Maksim Semenov

Personal information
- Full name: Maksim Anatolyevich Semenov
- Nationality: Russia
- Born: 7 April 1979 (age 47) Tolyatti, Russian SFSR, Soviet Union
- Height: 1.74 m (5 ft 8+1⁄2 in)
- Weight: 66 kg (146 lb)

Sport
- Style: Greco-Roman
- Club: Torpedo Moskva
- Coach: Rerik Sadikhanov

= Maksim Semenov (wrestler) =

Russian Greco-Roman wrestler

Maksim Anatolyevich Semenov (Максим Анатольевич Семёнов; born April 7, 1979, in Tolyatti) is a retired amateur Russian Greco-Roman wrestler, who competed in the men's welterweight category. He obtained a fourth position in the 66-kg division at the 2002 World Wrestling Championships in Moscow, and also represented his nation Russia at the 2004 Summer Olympics, finishing ninth in the process. Throughout his sporting career, Semenov trained full-time for Torpedo Wrestling Club in Moscow, under his personal coach and mentor Rerik Sadikhanov.

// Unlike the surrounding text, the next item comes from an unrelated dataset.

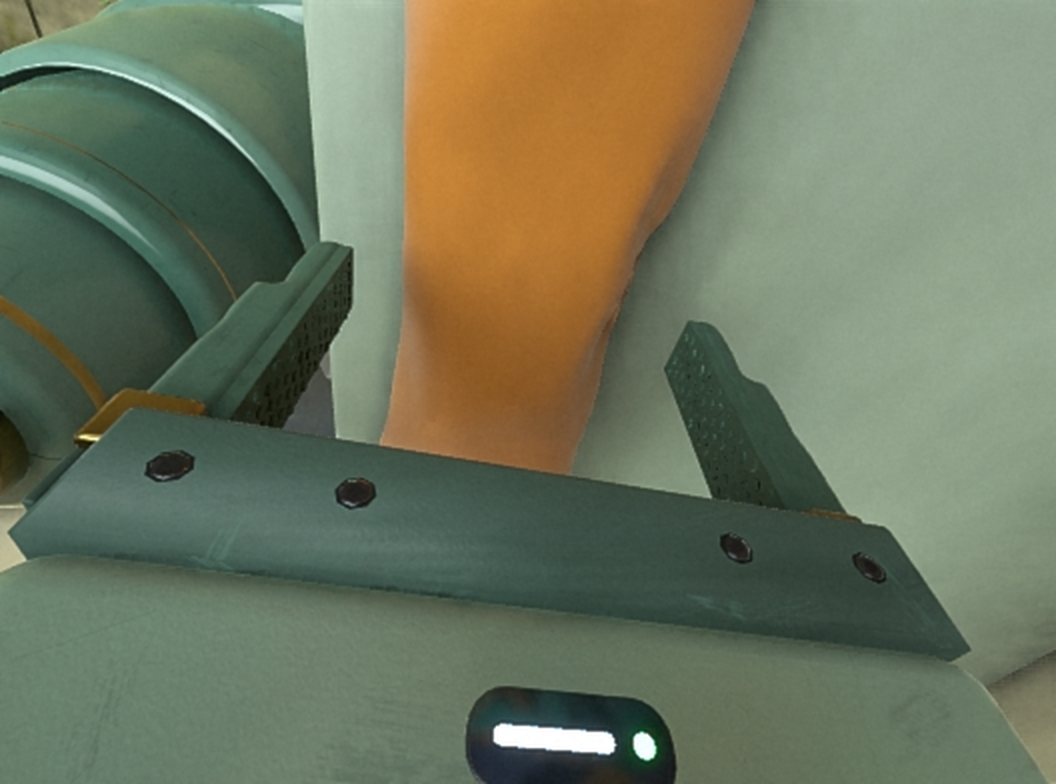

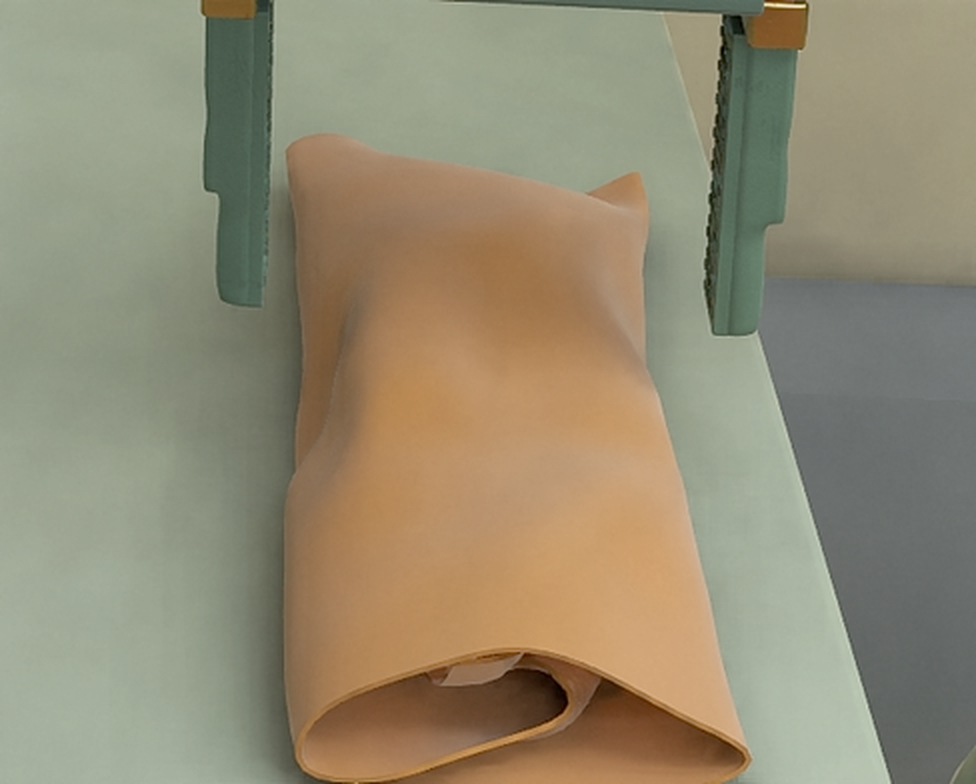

Semenov qualified for the Russian squad in the men's 66 kg class at the 2004 Summer Olympics in Athens by filling up an entry by the International Federation of Association Wrestling and the Russian Olympic Committee through a reallocation process. He lost his opening match to Armenia's Vaghinak Galstyan by a 2–2 draw, but bounced back to defeat Sweden's Jimmy Samuelsson with a solid 3–1 decision, placing second in the prelim pool round and did not advance to the quarterfinals. Semenov originally claimed the eleventh position in the final standings, but two wrestlers were both disqualified by a forfeit in a playoff, upgrading him to ninth.